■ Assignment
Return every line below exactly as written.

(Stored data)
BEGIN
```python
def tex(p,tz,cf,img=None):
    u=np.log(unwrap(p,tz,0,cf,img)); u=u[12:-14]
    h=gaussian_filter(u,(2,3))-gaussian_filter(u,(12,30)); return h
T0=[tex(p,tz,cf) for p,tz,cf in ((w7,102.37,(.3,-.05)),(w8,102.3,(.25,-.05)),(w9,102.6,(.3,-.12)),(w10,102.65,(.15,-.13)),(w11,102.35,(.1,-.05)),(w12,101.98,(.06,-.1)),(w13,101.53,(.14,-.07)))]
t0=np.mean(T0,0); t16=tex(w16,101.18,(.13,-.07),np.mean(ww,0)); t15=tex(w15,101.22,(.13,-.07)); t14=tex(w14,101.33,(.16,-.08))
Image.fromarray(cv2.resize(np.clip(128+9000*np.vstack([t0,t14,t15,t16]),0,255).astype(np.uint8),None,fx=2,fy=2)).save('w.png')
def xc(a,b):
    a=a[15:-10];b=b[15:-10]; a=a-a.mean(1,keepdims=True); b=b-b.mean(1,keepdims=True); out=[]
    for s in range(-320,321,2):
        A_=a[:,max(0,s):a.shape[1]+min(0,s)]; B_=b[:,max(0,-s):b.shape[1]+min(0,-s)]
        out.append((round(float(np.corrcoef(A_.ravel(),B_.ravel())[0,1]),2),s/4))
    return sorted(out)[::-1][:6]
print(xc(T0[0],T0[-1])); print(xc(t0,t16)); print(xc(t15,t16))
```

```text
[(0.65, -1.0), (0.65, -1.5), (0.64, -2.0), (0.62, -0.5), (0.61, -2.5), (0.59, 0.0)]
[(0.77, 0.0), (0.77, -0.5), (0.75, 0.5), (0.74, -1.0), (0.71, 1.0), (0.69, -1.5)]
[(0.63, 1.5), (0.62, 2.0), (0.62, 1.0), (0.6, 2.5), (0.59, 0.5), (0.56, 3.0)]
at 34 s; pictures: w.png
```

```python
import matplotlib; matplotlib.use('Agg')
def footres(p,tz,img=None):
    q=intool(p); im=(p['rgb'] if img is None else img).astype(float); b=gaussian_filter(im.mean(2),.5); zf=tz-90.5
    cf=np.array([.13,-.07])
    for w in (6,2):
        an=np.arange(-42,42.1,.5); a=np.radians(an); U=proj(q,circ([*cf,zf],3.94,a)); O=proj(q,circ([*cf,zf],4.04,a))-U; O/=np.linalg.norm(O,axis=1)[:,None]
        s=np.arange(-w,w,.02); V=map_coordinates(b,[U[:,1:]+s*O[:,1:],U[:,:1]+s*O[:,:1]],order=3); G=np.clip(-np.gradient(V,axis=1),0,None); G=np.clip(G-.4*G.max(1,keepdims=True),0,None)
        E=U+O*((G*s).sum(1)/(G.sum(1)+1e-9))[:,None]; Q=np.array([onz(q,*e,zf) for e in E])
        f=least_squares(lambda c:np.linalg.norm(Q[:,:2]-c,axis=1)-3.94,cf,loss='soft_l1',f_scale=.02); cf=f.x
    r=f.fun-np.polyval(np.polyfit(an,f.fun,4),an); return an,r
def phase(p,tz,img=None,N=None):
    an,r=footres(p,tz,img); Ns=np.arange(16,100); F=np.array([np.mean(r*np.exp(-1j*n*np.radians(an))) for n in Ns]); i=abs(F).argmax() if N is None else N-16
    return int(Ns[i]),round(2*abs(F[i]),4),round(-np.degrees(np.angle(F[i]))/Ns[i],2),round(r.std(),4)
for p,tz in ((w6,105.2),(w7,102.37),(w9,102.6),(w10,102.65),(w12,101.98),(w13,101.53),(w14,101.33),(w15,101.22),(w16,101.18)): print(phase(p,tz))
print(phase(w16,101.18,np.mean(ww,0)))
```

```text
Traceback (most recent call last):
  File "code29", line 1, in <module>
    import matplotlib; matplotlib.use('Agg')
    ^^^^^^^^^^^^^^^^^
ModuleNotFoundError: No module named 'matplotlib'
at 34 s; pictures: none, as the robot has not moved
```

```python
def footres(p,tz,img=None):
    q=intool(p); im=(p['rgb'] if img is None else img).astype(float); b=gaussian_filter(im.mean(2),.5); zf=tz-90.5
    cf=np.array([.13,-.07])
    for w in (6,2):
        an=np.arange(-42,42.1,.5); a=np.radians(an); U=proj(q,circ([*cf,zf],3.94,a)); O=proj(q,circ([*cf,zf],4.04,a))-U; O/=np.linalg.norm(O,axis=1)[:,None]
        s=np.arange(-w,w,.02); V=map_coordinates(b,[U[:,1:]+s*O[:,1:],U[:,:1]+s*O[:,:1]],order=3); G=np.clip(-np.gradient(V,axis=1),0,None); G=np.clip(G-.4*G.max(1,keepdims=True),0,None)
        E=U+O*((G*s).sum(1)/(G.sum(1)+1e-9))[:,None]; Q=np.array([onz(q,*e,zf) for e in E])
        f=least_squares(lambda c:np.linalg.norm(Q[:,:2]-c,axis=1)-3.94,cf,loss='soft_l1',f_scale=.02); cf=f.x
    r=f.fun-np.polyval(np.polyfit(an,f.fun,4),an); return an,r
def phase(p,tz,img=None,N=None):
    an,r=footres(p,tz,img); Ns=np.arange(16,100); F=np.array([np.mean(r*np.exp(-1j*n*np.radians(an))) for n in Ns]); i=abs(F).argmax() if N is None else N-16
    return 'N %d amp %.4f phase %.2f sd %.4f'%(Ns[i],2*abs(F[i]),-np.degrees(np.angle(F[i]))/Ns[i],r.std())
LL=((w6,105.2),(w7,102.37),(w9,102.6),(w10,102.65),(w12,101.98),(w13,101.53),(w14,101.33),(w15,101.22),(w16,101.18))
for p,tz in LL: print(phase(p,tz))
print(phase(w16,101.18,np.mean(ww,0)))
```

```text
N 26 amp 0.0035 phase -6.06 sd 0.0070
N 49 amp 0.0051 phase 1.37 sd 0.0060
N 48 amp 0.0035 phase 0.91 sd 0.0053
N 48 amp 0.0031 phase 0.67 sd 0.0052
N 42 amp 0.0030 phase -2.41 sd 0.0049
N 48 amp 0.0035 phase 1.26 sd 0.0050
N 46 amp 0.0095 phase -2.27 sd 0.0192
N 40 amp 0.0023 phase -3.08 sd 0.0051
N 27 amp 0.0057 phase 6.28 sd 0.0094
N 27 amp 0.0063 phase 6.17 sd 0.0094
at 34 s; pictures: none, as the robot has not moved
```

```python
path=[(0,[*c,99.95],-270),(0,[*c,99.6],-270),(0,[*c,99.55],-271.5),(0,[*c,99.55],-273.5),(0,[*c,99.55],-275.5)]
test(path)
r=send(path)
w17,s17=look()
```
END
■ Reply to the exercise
```python
def tex(p,tz,cf,img=None):
    u=np.log(unwrap(p,tz,0,cf,img)); u=u[12:-14]
    h=gaussian_filter(u,(2,3))-gaussian_filter(u,(12,30)); return h
T0=[tex(p,tz,cf) for p,tz,cf in ((w7,102.37,(.3,-.05)),(w8,102.3,(.25,-.05)),(w9,102.6,(.3,-.12)),(w10,102.65,(.15,-.13)),(w11,102.35,(.1,-.05)),(w12,101.98,(.06,-.1)),(w13,101.53,(.14,-.07)))]
t0=np.mean(T0,0); t16=tex(w16,101.18,(.13,-.07),np.mean(ww,0)); t15=tex(w15,101.22,(.13,-.07)); t14=tex(w14,101.33,(.16,-.08))
Image.fromarray(cv2.resize(np.clip(128+9000*np.vstack([t0,t14,t15,t16]),0,255).astype(np.uint8),None,fx=2,fy=2)).save('w.png')
def xc(a,b):
    a=a[15:-10];b=b[15:-10]; a=a-a.mean(1,keepdims=True); b=b-b.mean(1,keepdims=True); out=[]
    for s in range(-320,321,2):
        A_=a[:,max(0,s):a.shape[1]+min(0,s)]; B_=b[:,max(0,-s):b.shape[1]+min(0,-s)]
        out.append((round(float(np.corrcoef(A_.ravel(),B_.ravel())[0,1]),2),s/4))
    return sorted(out)[::-1][:6]
print(xc(T0[0],T0[-1])); print(xc(t0,t16)); print(xc(t15,t16))
```

```text
[(0.65, -1.0), (0.65, -1.5), (0.64, -2.0), (0.62, -0.5), (0.61, -2.5), (0.59, 0.0)]
[(0.77, 0.0), (0.77, -0.5), (0.75, 0.5), (0.74, -1.0), (0.71, 1.0), (0.69, -1.5)]
[(0.63, 1.5), (0.62, 2.0), (0.62, 1.0), (0.6, 2.5), (0.59, 0.5), (0.56, 3.0)]
at 34 s; pictures: w.png
```

```python
import matplotlib; matplotlib.use('Agg')
def footres(p,tz,img=None):
    q=intool(p); im=(p['rgb'] if img is None else img).astype(float); b=gaussian_filter(im.mean(2),.5); zf=tz-90.5
    cf=np.array([.13,-.07])
    for w in (6,2):
        an=np.arange(-42,42.1,.5); a=np.radians(an); U=proj(q,circ([*cf,zf],3.94,a)); O=proj(q,circ([*cf,zf],4.04,a))-U; O/=np.linalg.norm(O,axis=1)[:,None]
        s=np.arange(-w,w,.02); V=map_coordinates(b,[U[:,1:]+s*O[:,1:],U[:,:1]+s*O[:,:1]],order=3); G=np.clip(-np.gradient(V,axis=1),0,None); G=np.clip(G-.4*G.max(1,keepdims=True),0,None)
        E=U+O*((G*s).sum(1)/(G.sum(1)+1e-9))[:,None]; Q=np.array([onz(q,*e,zf) for e in E])
        f=least_squares(lambda c:np.linalg.norm(Q[:,:2]-c,axis=1)-3.94,cf,loss='soft_l1',f_scale=.02); cf=f.x
    r=f.fun-np.polyval(np.polyfit(an,f.fun,4),an); return an,r
def phase(p,tz,img=None,N=None):
    an,r=footres(p,tz,img); Ns=np.arange(16,100); F=np.array([np.mean(r*np.exp(-1j*n*np.radians(an))) for n in Ns]); i=abs(F).argmax() if N is None else N-16
    return int(Ns[i]),round(2*abs(F[i]),4),round(-np.degrees(np.angle(F[i]))/Ns[i],2),round(r.std(),4)
for p,tz in ((w6,105.2),(w7,102.37),(w9,102.6),(w10,102.65),(w12,101.98),(w13,101.53),(w14,101.33),(w15,101.22),(w16,101.18)): print(phase(p,tz))
print(phase(w16,101.18,np.mean(ww,0)))
```

```text
Traceback (most recent call last):
  File "code29", line 1, in <module>
    import matplotlib; matplotlib.use('Agg')
    ^^^^^^^^^^^^^^^^^
ModuleNotFoundError: No module named 'matplotlib'
at 34 s; pictures: none, as the robot has not moved
```

```python
def footres(p,tz,img=None):
    q=intool(p); im=(p['rgb'] if img is None else img).astype(float); b=gaussian_filter(im.mean(2),.5); zf=tz-90.5
    cf=np.array([.13,-.07])
    for w in (6,2):
        an=np.arange(-42,42.1,.5); a=np.radians(an); U=proj(q,circ([*cf,zf],3.94,a)); O=proj(q,circ([*cf,zf],4.04,a))-U; O/=np.linalg.norm(O,axis=1)[:,None]
        s=np.arange(-w,w,.02); V=map_coordinates(b,[U[:,1:]+s*O[:,1:],U[:,:1]+s*O[:,:1]],order=3); G=np.clip(-np.gradient(V,axis=1),0,None); G=np.clip(G-.4*G.max(1,keepdims=True),0,None)
        E=U+O*((G*s).sum(1)/(G.sum(1)+1e-9))[:,None]; Q=np.array([onz(q,*e,zf) for e in E])
        f=least_squares(lambda c:np.linalg.norm(Q[:,:2]-c,axis=1)-3.94,cf,loss='soft_l1',f_scale=.02); cf=f.x
    r=f.fun-np.polyval(np.polyfit(an,f.fun,4),an); return an,r
def phase(p,tz,img=None,N=None):
    an,r=footres(p,tz,img); Ns=np.arange(16,100); F=np.array([np.mean(r*np.exp(-1j*n*np.radians(an))) for n in Ns]); i=abs(F).argmax() if N is None else N-16
    return 'N %d amp %.4f phase %.2f sd %.4f'%(Ns[i],2*abs(F[i]),-np.degrees(np.angle(F[i]))/Ns[i],r.std())
LL=((w6,105.2),(w7,102.37),(w9,102.6),(w10,102.65),(w12,101.98),(w13,101.53),(w14,101.33),(w15,101.22),(w16,101.18))
for p,tz in LL: print(phase(p,tz))
print(phase(w16,101.18,np.mean(ww,0)))
```

```text
N 26 amp 0.0035 phase -6.06 sd 0.0070
N 49 amp 0.0051 phase 1.37 sd 0.0060
N 48 amp 0.0035 phase 0.91 sd 0.0053
N 48 amp 0.0031 phase 0.67 sd 0.0052
N 42 amp 0.0030 phase -2.41 sd 0.0049
N 48 amp 0.0035 phase 1.26 sd 0.0050
N 46 amp 0.0095 phase -2.27 sd 0.0192
N 40 amp 0.0023 phase -3.08 sd 0.0051
N 27 amp 0.0057 phase 6.28 sd 0.0094
N 27 amp 0.0063 phase 6.17 sd 0.0094
at 34 s; pictures: none, as the robot has not moved
```

```python
path=[(0,[*c,99.95],-270),(0,[*c,99.6],-270),(0,[*c,99.55],-271.5),(0,[*c,99.55],-273.5),(0,[*c,99.55],-275.5)]
test(path)
r=send(path)
w17,s17=look()
```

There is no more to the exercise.